Mother of Guru Nanak (1446–1522)

Mata Tripta (1446–1522; Punjabi: ਮਾਤਾ ਤ੍ਰਿਪਤਾ; mātā tripatā) was the mother of Guru Nanak, the founder of Sikhism.

== Biography ==

=== Early life ===
Tripta was born in 1446 to a father named Bhai Raam, a Jhangar Khatri from the village of Chaliawala (or Chahal), near Lahore, and her mother was Bhirai. (Note: Her father's name is alternatively spelt as 'Bhai Rama'. Her mother's name is alternatively spelt as 'Mai Bharai'.) She was born in a Hindu family. She had a brother named Krishan. (Note: Her brother's name is alternatively spelt as 'Krishna'.) She is said to have possessed a kind-hearted and soft-spoken disposition. She is further described as being a "simple, humble, kind and humane lady".

=== Marriage ===
In 1460, Tripta was wedded to Mehta Kalu.
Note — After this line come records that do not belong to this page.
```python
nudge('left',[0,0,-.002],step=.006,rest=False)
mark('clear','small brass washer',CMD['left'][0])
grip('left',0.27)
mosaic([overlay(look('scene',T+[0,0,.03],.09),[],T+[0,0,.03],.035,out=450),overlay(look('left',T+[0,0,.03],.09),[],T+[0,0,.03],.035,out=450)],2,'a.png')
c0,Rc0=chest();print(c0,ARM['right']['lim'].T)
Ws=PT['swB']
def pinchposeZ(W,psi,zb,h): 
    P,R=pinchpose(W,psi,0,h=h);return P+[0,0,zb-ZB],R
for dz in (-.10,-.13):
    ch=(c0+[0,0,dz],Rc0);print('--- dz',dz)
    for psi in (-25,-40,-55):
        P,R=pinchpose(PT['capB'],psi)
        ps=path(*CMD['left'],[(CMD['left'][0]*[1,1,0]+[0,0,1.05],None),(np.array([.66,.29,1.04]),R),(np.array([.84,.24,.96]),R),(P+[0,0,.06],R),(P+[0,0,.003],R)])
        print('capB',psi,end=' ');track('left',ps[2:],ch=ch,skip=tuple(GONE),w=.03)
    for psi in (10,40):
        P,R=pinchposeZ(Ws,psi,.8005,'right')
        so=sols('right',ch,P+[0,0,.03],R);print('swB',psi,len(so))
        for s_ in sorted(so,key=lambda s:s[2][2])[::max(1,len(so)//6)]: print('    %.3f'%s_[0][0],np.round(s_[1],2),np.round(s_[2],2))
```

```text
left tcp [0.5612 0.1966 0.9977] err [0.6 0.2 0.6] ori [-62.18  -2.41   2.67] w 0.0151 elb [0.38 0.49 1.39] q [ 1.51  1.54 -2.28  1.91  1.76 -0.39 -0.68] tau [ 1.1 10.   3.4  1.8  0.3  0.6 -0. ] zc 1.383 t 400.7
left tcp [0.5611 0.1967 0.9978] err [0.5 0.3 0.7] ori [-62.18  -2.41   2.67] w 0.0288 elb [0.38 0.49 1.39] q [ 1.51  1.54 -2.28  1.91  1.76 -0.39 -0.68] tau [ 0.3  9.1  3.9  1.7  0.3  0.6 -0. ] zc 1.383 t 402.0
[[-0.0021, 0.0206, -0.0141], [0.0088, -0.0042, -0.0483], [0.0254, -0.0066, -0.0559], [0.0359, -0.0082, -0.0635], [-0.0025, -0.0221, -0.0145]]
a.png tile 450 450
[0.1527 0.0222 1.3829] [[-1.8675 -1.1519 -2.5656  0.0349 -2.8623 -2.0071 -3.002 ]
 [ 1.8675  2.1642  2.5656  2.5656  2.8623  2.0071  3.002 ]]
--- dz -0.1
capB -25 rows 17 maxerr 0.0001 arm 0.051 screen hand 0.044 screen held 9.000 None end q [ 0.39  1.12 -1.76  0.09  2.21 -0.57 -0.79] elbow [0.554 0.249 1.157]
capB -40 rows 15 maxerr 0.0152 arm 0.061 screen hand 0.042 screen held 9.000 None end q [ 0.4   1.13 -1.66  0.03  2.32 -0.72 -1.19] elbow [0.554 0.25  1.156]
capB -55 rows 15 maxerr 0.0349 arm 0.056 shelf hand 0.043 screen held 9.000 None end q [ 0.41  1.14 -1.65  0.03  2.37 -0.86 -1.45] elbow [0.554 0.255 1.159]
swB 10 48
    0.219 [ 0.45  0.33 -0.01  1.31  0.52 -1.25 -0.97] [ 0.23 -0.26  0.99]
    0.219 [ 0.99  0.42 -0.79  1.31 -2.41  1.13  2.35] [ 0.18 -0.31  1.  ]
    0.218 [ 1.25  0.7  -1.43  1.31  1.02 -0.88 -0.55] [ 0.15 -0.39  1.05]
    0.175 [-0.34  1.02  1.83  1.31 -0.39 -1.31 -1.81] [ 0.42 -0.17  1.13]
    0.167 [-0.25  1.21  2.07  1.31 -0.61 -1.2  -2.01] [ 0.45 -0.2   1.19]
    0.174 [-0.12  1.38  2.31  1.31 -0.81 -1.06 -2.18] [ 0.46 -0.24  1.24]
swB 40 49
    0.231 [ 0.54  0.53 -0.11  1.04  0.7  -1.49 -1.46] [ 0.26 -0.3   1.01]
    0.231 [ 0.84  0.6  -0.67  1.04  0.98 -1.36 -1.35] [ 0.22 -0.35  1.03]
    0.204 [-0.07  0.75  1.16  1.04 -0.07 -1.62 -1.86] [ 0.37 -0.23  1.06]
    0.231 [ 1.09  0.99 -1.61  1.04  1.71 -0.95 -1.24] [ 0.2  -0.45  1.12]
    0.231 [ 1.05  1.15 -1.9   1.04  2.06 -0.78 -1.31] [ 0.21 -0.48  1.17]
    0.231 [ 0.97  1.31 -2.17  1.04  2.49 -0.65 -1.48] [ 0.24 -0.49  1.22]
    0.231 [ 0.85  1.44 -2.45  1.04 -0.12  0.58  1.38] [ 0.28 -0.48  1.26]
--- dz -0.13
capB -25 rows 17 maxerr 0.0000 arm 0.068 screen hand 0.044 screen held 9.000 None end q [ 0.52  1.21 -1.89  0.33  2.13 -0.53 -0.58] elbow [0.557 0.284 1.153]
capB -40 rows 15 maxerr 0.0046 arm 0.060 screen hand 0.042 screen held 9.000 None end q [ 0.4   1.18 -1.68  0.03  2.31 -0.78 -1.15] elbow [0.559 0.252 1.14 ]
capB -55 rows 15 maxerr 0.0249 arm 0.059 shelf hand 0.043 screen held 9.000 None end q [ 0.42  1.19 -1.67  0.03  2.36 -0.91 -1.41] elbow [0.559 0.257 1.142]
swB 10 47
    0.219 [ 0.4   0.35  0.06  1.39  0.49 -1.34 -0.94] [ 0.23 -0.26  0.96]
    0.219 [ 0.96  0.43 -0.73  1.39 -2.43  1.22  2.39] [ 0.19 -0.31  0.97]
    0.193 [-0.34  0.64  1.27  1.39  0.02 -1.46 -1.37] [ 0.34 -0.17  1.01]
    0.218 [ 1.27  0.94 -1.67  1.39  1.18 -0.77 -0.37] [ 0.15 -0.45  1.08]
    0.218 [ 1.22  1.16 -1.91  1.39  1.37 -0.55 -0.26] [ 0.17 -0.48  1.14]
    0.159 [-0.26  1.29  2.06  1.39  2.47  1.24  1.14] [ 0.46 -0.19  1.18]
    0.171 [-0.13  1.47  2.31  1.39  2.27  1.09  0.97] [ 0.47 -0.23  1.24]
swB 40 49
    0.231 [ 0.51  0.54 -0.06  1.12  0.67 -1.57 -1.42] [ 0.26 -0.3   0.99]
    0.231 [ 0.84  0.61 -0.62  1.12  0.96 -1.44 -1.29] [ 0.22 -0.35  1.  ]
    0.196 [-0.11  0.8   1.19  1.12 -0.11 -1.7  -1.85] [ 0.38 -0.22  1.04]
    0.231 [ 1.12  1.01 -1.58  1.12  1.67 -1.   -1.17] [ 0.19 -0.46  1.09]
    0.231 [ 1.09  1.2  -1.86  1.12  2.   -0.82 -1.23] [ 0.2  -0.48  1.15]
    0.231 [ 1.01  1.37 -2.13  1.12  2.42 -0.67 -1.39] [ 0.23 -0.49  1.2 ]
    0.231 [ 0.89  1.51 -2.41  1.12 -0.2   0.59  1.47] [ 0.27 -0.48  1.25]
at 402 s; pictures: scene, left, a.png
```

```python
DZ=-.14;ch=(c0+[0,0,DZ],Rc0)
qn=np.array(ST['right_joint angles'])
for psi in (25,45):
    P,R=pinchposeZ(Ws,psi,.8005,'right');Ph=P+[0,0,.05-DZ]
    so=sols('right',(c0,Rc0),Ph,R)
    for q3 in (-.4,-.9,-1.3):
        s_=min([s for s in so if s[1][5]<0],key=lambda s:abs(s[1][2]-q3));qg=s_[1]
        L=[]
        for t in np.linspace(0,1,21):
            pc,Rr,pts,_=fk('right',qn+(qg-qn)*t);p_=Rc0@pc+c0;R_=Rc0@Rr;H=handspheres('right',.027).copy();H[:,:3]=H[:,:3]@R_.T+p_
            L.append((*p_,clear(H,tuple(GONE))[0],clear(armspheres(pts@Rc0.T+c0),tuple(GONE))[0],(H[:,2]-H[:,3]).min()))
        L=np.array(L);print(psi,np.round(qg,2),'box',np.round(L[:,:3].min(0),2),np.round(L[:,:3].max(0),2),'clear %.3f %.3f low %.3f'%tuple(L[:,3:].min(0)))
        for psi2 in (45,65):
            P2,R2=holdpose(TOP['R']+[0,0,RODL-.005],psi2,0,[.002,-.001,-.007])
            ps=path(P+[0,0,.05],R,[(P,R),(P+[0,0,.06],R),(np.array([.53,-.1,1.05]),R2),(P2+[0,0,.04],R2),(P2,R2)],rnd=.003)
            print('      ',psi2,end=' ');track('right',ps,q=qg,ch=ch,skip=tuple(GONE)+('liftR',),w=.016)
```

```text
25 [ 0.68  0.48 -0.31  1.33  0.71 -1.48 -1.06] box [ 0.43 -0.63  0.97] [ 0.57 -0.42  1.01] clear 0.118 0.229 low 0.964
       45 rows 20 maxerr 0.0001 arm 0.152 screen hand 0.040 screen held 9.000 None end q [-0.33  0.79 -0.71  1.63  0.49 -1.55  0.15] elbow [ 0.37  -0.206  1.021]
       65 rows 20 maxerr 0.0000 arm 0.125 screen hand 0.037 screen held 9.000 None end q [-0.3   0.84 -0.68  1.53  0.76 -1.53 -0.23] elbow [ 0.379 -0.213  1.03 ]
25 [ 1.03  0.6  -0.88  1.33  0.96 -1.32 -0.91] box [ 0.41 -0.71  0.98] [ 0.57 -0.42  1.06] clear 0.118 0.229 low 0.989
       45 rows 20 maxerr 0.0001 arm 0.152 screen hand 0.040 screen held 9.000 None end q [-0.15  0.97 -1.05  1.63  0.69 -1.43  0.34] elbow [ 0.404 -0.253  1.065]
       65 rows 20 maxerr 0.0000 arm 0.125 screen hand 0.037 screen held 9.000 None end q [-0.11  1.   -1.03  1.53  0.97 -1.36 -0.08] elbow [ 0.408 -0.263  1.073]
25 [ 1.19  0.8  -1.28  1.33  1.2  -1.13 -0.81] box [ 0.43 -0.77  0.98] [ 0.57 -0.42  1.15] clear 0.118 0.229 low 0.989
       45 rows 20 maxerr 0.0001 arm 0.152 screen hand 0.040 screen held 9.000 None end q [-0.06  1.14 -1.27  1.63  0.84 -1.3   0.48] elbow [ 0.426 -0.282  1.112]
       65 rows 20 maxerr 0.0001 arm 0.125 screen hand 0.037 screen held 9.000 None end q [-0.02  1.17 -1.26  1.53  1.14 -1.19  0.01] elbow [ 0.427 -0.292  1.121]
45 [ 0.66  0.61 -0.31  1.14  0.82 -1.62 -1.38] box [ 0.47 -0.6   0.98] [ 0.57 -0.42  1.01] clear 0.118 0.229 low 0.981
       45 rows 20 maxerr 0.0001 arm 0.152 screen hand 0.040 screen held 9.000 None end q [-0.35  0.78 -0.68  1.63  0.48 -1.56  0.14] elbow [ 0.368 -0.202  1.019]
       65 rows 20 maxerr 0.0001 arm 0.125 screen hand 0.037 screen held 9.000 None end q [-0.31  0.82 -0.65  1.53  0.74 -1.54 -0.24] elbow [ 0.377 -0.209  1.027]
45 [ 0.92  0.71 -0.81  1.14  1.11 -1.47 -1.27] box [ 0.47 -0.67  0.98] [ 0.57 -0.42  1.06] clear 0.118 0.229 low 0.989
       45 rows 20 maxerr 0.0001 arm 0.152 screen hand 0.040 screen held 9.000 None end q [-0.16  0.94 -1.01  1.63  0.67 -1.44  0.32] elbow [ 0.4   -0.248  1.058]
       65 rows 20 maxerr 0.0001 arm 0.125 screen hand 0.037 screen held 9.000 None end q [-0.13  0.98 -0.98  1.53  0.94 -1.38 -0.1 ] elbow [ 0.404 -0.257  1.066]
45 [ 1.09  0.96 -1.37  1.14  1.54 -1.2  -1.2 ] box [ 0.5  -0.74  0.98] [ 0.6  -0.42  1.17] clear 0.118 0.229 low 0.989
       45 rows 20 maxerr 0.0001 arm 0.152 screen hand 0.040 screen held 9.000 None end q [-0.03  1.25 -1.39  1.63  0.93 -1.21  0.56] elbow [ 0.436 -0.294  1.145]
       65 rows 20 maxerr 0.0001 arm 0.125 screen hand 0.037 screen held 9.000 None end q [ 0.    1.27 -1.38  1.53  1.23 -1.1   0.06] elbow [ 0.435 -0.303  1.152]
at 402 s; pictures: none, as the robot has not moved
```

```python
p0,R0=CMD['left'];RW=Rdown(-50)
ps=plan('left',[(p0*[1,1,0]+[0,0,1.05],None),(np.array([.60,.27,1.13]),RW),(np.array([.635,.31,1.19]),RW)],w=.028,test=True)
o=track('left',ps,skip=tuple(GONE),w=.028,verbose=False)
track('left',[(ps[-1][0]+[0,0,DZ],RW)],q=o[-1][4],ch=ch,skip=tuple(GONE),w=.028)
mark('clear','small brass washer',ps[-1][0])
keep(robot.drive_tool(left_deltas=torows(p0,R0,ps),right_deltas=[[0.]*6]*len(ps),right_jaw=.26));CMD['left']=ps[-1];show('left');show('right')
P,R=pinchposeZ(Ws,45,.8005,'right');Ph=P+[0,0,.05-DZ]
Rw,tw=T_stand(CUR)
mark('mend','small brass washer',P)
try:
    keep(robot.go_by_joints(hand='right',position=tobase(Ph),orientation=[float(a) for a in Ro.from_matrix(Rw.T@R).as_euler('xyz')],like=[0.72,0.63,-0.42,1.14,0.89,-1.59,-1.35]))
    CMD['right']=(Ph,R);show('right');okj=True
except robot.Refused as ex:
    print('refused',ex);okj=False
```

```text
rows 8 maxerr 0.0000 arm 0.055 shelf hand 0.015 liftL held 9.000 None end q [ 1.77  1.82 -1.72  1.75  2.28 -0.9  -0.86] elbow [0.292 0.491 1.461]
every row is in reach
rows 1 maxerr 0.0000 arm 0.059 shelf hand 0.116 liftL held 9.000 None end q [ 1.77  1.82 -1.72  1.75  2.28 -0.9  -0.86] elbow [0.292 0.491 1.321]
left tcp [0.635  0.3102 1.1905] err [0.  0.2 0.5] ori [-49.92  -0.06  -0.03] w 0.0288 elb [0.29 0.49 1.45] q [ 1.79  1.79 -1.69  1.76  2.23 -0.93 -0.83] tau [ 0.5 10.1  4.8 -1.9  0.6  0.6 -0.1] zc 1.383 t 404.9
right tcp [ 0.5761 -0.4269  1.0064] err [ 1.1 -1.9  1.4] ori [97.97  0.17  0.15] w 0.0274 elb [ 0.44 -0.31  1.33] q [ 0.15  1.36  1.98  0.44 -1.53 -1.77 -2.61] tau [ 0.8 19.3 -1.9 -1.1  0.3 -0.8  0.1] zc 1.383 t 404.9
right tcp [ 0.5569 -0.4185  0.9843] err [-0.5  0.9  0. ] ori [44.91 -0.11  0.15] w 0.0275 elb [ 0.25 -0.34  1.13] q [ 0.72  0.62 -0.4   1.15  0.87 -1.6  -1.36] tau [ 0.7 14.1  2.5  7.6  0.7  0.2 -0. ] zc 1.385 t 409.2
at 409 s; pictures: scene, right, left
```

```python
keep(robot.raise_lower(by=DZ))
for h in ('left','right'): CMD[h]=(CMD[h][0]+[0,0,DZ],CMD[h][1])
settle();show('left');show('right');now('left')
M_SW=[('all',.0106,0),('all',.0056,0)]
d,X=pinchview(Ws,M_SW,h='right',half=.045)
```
She gave birth to her first child, a daughter named Nanaki in 1464. Due to the birth of a girl child as the first-born and the resultant disappointment of her husband, Tripta started becoming more fervently religious in-order to please the deities in hopes for a son. Tripta gave birth to Nanak on 23 November 1469, in the village of Rai Bhoi Di Talwandi, some thirty five miles west of Lahore in the Sheikhupura district of Punjab, Delhi Sultanate (modern day Punjab, Pakistan). The name of the town was changed to Nankana Sahib in honour of the Guru.

=== Death ===
Tripta died in Kartarpur at the age of 76 shortly after the death of her husband Kalu.